History: P.A. 91-177 made technical changes to the existing section, designated said section as Subsec. (a), and added Subsec. (b) re private insurance in lieu of eligible collateral; P.A. 91-245 made technical changes; P.A. 94-122 made technical changes, effective January 1, 1995; Sec. 36-390 transferred to Sec. 36a-337 in 1995; P.A. 08-39 added Subsec. (c) re securing by irrevocable letter of credit issued by Federal Home Loan Bank of Boston; P.A. 12-96 amended Subsec. (c) by making technical changes, adding references to “uninsured” re public deposits, deleting reference to Federal Home Loan Bank of Boston and adding provisions re federal home loan bank that has otherwise been deemed acceptable and re amount of letter of credit combined with any eligible collateral pledged by depository, effective June 8, 2012.

Sec. 36a-338. (Formerly Sec. 36-391). Report of public depository. On each call report date, each qualified public depository shall file with the commissioner a written report, certified under oath, indicating (1) the qualified public depository’s risk-based capital ratio and total capital, as determined in accordance with applicable federal regulations and regulations adopted by the commissioner in accordance with chapter 54, (2) the total amount of public deposits held by the qualified public depository other than deposits that have been redeposited into the qualified public depository by another insured depository institution pursuant to a reciprocal deposit arrangement that makes such funds eligible for insurance coverage by the Federal Deposit Insurance Corporation or the National Credit Union Administration, (3) the amount and nature of any eligible collateral segregated and designated to secure the uninsured public deposits in accordance with sections 36a-330 to 36a-338, inclusive, and (4) the amount and the name of the issuer of any letter of credit issued pursuant to section 36a-337. Each depository shall furnish a copy of its most recent report to any public depositor having public funds on deposit in the depository, upon request of the depositor. Any public depository which refuses or neglects to furnish any report or give any information as required by this section shall no longer be a qualified public depository and shall be excluded from the right to receive public deposits.

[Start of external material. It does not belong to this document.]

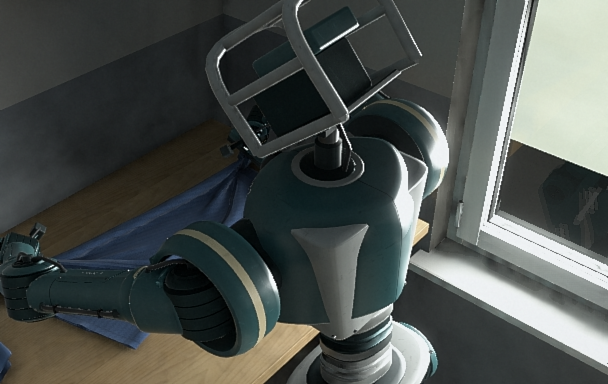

(1967, P.A. 517, S. 10; P.A. 77-614, S. 160, 610; P.A. 87-9, S. 2, 3; P.A. 91-245, S. 8; P.A. 94-122, S. 162, 340; P.A. 08-39, S. 4; P.A. 12-96, S. 42.)

History: P.A. 77-614 replaced bank commissioner with banking commissioner and references to Public Deposit Protection Commission with references to said commissioner, effective January 1, 1979; (Revisor’s note: Pursuant to P.A. 87-9 “banking commissioner” was changed editorially by the Revisors to “commissioner of banking”); P.A. 91-245 added requirements for reporting risk-based capital ratio and total capital, deleted provisions re examination by the commissioner or the Comptroller of the Currency, required depositories to furnish copies of report to public depositories and provided for failure to do so, and made technical change; P.A. 94-122 made technical changes, effective January 1, 1995; Sec. 36-391 transferred to Sec. 36a-338 in 1995; P.A. 08-39 added report requirement re amount and name of issuer of letter of credit issued pursuant to Sec. 36a-337; P.A. 12-96 redesignated existing provisions re contents of report as Subdivs. (1), (3) and (4), added Subdiv. (2) re total amount of public deposits other than deposits redeposited into qualified public depository by another insured depository institution, added reference to “uninsured” re public deposits in Subdiv. (3) and made technical changes, effective June 8, 2012.

Secs. 36a-339 to 36a-349. Reserved for future use.